The Merger of Nature and Nurture: How the Outside Becomes Inside


 Over the years the question is always raised,  is it nature or nurture? What causes so much behavior and so many symptoms: the genes or experience?  I vote for both, and if I had to give an edge it would be to experience. But I am getting ahead of myself.  Because what seems like genetics may now be experience, and vice versa.  That is due to the new field of epigenetics where experience modifies the genes, how they express themselves, if they are blocked and how they are modified and when.  We need to look at them as an organic unit, each influencing the other.   Perhaps for a lifetime.   Certainly there are pure genetics; color of hair and eyes, but when it comes to plasticity, malleability and flexibility of symptoms and behavior we need to consider both.

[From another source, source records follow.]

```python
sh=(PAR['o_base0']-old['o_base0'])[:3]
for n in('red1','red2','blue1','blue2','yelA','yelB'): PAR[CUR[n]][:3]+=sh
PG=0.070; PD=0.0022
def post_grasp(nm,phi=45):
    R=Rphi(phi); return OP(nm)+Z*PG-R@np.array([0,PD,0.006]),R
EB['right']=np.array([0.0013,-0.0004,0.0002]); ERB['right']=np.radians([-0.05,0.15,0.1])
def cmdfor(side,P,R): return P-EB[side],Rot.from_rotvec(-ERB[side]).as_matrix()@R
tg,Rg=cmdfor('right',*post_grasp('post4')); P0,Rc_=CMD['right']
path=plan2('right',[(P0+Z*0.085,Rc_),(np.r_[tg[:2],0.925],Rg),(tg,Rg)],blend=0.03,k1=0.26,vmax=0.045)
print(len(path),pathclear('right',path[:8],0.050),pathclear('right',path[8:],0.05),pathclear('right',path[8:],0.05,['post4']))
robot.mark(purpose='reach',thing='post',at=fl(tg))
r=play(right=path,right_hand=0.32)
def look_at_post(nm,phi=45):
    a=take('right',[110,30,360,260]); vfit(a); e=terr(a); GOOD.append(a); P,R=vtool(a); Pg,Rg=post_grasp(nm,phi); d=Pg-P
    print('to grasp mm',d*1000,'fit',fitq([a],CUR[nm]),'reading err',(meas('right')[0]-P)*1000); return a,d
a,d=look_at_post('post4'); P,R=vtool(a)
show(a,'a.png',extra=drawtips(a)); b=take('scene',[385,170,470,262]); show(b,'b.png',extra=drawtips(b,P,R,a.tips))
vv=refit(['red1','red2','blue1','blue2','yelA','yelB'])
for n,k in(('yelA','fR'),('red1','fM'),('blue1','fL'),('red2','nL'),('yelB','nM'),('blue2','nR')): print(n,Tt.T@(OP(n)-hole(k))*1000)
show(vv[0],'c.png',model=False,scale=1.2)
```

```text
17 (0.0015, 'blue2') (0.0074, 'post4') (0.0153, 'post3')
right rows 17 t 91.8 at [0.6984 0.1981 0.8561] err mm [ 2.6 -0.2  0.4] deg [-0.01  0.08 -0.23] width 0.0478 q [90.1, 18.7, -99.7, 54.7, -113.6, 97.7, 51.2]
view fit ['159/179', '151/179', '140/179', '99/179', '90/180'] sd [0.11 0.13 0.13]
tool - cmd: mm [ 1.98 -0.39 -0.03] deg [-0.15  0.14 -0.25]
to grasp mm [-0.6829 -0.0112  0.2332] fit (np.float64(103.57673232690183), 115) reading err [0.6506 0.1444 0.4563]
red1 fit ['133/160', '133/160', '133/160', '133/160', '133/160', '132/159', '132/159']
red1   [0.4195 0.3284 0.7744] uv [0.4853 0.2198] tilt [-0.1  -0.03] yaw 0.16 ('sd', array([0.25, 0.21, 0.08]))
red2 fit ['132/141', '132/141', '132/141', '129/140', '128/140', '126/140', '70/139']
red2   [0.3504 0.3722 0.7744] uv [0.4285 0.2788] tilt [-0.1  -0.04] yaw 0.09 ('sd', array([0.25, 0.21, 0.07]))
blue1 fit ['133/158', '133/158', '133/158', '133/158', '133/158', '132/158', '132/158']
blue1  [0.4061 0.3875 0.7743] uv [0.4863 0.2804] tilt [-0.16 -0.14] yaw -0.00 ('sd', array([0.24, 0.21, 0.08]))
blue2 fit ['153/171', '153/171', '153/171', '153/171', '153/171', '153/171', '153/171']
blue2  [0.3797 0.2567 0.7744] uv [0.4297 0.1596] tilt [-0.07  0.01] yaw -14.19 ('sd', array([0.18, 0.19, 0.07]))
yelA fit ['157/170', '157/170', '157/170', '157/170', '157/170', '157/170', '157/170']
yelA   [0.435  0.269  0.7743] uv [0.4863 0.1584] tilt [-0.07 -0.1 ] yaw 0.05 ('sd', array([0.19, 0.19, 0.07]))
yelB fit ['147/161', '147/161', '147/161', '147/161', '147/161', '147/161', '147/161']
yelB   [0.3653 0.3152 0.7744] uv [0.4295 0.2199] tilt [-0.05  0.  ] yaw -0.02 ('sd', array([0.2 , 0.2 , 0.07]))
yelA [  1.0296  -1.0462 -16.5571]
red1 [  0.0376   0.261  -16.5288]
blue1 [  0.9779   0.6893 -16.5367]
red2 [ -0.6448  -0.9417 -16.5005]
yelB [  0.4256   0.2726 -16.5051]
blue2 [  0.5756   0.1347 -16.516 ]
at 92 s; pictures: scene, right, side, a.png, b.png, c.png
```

 Such a thing as heart attacks in our fifties.  If we don’t consider experience and only genetics we will never solve the puzzle; for it turns out that stress changes the lymphocytes, the white blood cells to increase, and when that happens the extra cells stick to artery walls slowing blood flow, forms clots and produces a block in blood vessels: and, voila; a heart attack.  The problem is that we tend to look at current or childhood stress when the real origin may be in our womb-life.  (see: “New Study May Explain Why Stress Can Cause Heart Attacks.”  Nolan Feeney, Health Research, June 22, 2014 (see for ex: http://time.com/2909884/chronic-stress-heart-attacks/)).  As I have noted, stress is life endangering when it is at its most potent and stressful.   We need to take off our blinders and look further into the past, where experience, deleterious experience, is not so obvious.   We cannot see the fetus suffering from a mother’s smoking but it is there.  Here is the first inkling of how the outside (stress) becomes inside (heart attack).  What happens with stress is that it de-normalizes the system; either too much or too little.  One lady I saw felt “toxic,”  no one knew what she meant but she decided to move to the desert to feel “non-toxic.”  Until she had the feeling;  her mother was a chain smoker and she was toxic to the daughter she was carrying.  She produced heavy toxicity in her; it became an imprint and remained in her system. Once relived, many times over, she was over it and finally knew why so felt toxic.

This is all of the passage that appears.